Clinical Utility of an Enzyme-Linked Immunosorbent Assay for Detecting Anti-Melanoma Differentiation-Associated Gene 5 Autoantibodies

Abstract

Objective: Autoantibodies to melanoma differentiation-associated gene 5 (MDA5) are specifically expressed in patients with dermatomyositis (DM) and are associated with a subset of DM patients with rapidly progressive interstitial lung disease (RP-ILD). Here, we examined the clinical utility of a newly developed enzyme-linked immunosorbent assay (ELISA) system for detecting these antibodies.

Methods: Here we developed an improved ELISA for detecting anti-MDA5 antibodies. We then performed a multicenter clinical study involving 8 medical centers and enrolled 242 adult patients with polymyositis (PM)/DM, 190 with non-PM/DM connective tissue disease (CTD), 154 with idiopathic interstitial pneumonia (IIP), and 123 healthy controls. Anti-MDA5 antibodies in the patients' serum samples were quantified using our newly developed ELISA, and the results were compared to those obtained using the gold-standard immunoprecipitation (IP) assay. In addition, correlations between the ELISA-quantified anti-MDA5 antibodies and clinical characteristics were evaluated.

Results: In patients with PM/DM, the anti-MDA5 antibody measurements obtained from the ELISA and IP assay were highly concordant; the ELISA exhibited an analytical sensitivity of 98.2%, specificity of 100%, positive predictive value of 100%, and negative predictive value of 99.5% (compared to the IP assay). Anti-MDA5 antibodies were detected in 22.7% of the DM patients, but not in any of the patients with PM, non-PM/DM CTD, or IIP. Clinically amyopathic DM, RP-ILD, arthritis, and fever were more prevalent in DM patients who were anti-MDA5 antibody-positive than in those who were antibody-negative (P ≤ 0.0002 for all comparisons). In addition, anti-MDA5 antibody-positive patients with RP-ILD exhibited higher antibody levels than those without RP-ILD (P = 0.006).
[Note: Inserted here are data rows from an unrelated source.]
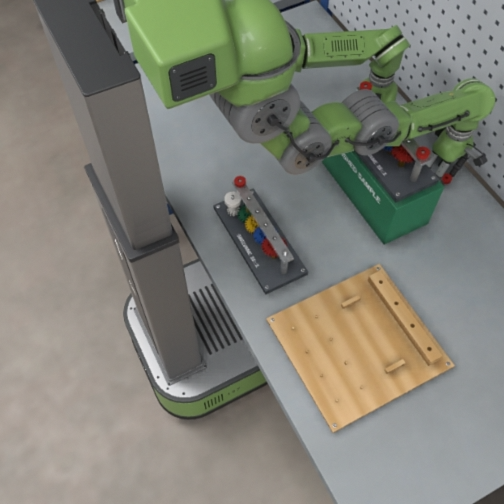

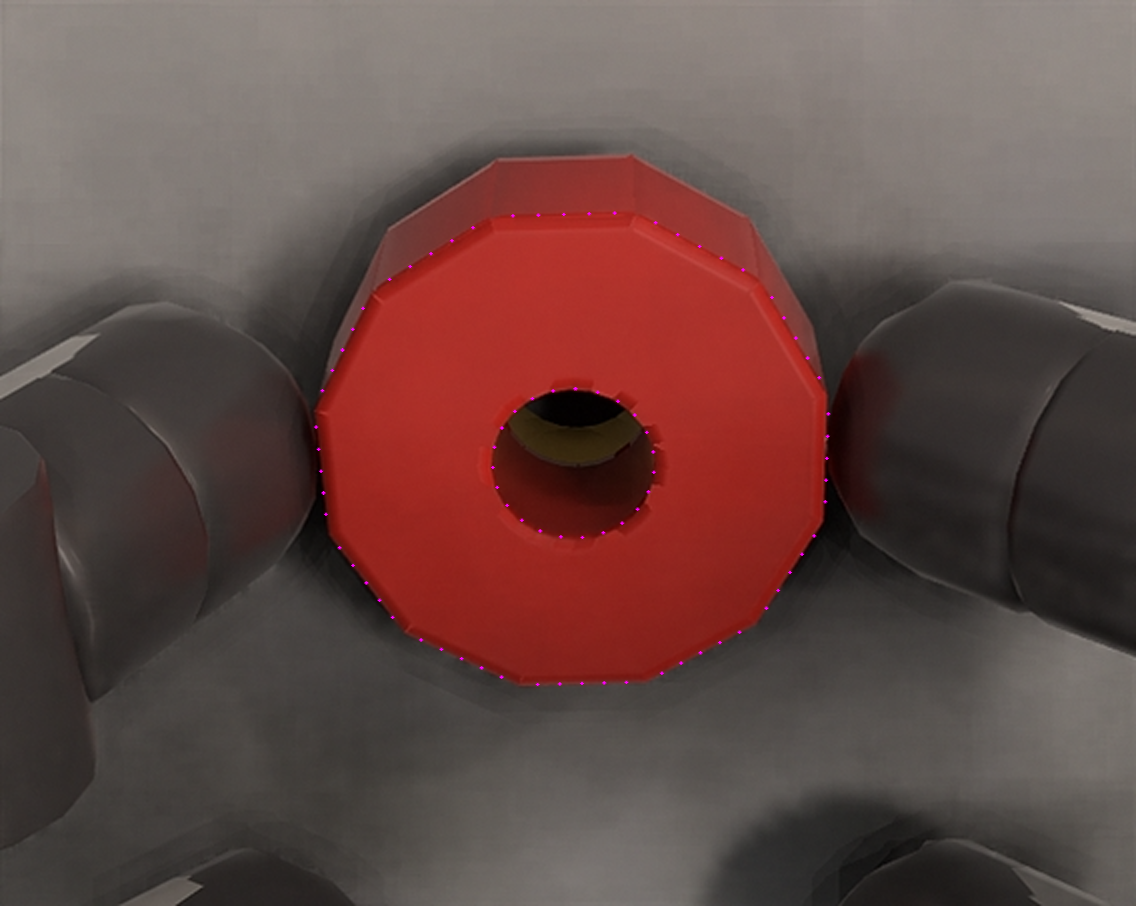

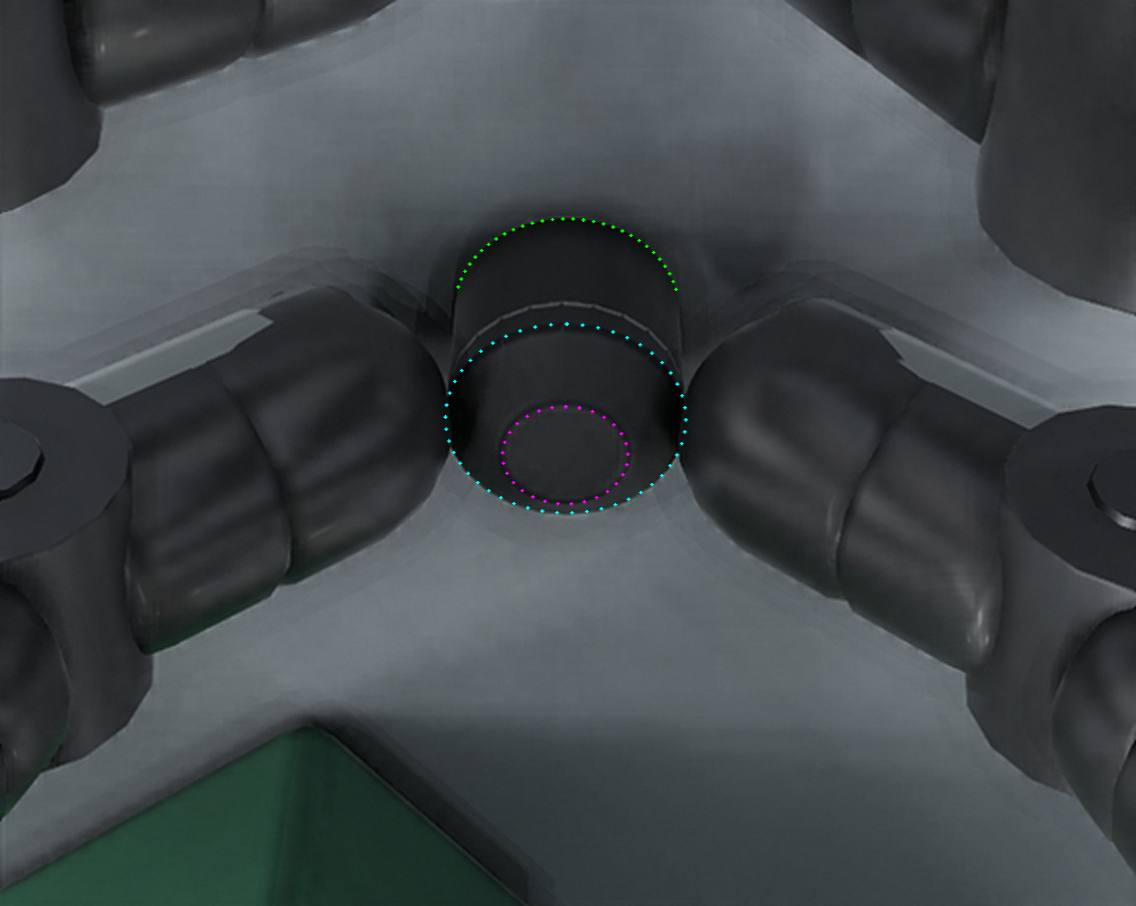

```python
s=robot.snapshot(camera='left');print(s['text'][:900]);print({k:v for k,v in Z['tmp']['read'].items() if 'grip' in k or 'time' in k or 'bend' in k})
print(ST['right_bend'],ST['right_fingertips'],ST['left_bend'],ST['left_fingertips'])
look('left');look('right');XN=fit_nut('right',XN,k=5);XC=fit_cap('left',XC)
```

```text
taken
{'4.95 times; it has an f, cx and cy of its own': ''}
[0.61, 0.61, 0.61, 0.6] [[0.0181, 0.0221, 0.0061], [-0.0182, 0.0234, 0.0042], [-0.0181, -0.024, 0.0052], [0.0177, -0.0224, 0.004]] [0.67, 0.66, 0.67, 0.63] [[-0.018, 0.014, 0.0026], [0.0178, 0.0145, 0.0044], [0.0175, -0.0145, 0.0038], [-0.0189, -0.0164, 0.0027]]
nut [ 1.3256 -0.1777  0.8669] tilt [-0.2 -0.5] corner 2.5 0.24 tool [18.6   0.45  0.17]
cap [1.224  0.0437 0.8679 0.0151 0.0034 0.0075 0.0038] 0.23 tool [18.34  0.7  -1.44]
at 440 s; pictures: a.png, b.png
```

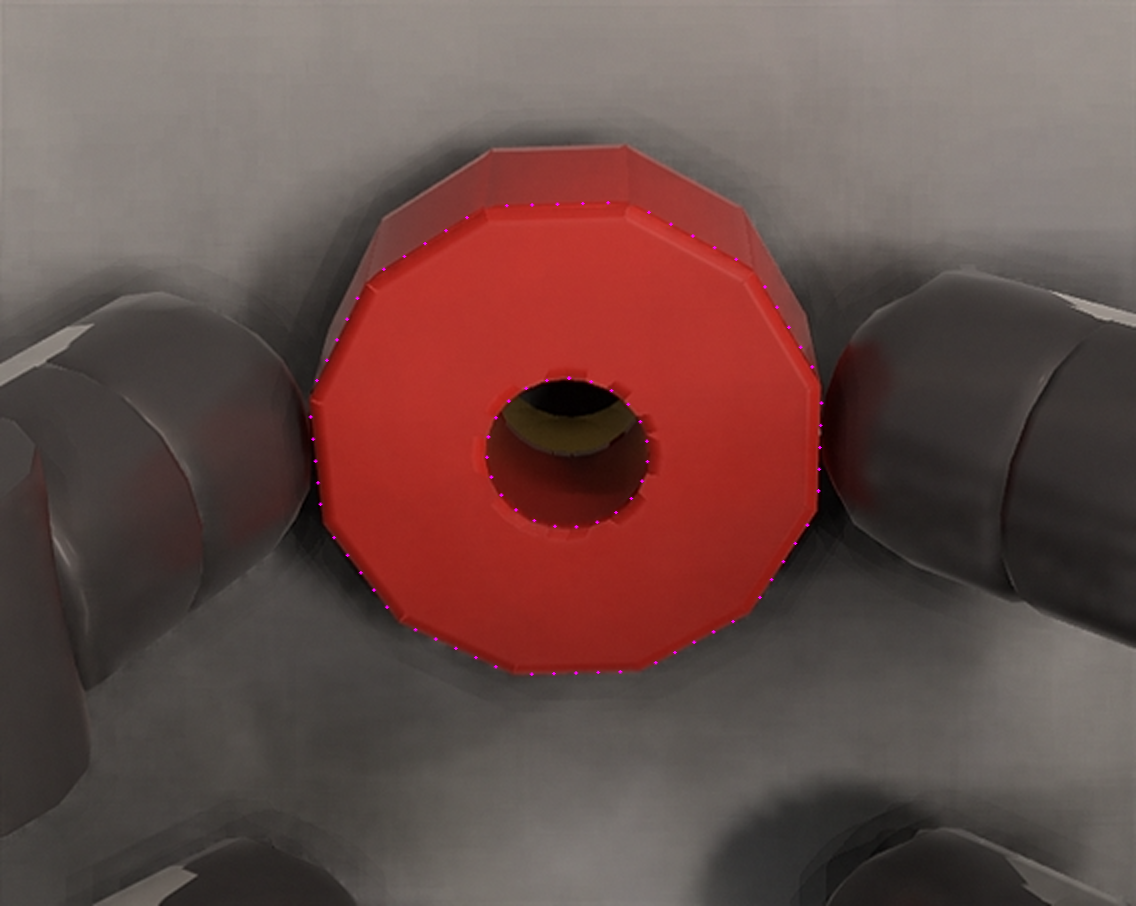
Conclusion: Our newly developed ELISA can detect anti-MDA5 antibodies as efficiently as the gold standard IP assay and has the potential to facilitate the routine clinical measurement of anti-MDA5 antibodies in patients who suspected to have DM.

Fig 1. Purity and antigenicity of recombinant GST-MDA5 protein.

A. Purified recombinant GST-MDA5 fusion protein (2 μg) was subjected to sodium dodecyl sulfate-12.5% polyacrylamide gel electrophoresis, followed by 0.05% Coomassie blue staining. The GST-MDA5 fusion protein was detected as a single band at ~166 kDa (arrow). B. Immunoblot analysis of the recombinant fusion protein was performed by probing with anti-MDA5 antibody-positive DM sera (lanes 1–3), anti-MDA5 antibody-negative DM sera (lanes 4–6), an anti-GST polyclonal antibody (lane 7), and an anti-MDA5 monoclonal antibody (lane 8).

Fig 2. ROC curve analysis to determine the optimal cut-off value for ELISA-quantified anti-MDA5 antibodies.

A. The ROC curve showed high concordance between the ELISA and IP assay (area under the curve > 0.99, P < 0.0001). B. The sensitivity and specificity of the anti-MDA5 antibody ELISA for various cutoff levels. A cutoff of 32 U/mL (arrow) provided a sensitivity of 98.2% and specificity of 100%.

Fig 3

Anti-MDA5 (A) and anti-ARS (B) antibody levels in patients with PM/DM, non-PM/DM CTD, IIP, and healthy controls. Anti-MDA5 and anti-ARS antibodies were measured by ELISA in the sera from 242 patients with PM/DM (70 PM, 104 classic DM, and 68 CADM), 190 patients with non-PM/DM CTD, 154 patients with IIP, and 123 healthy volunteers. Cutoff levels of anti-MDA5 and anti-ARS antibodies are shown as broken lines (32 and 25 U/mL, respectively).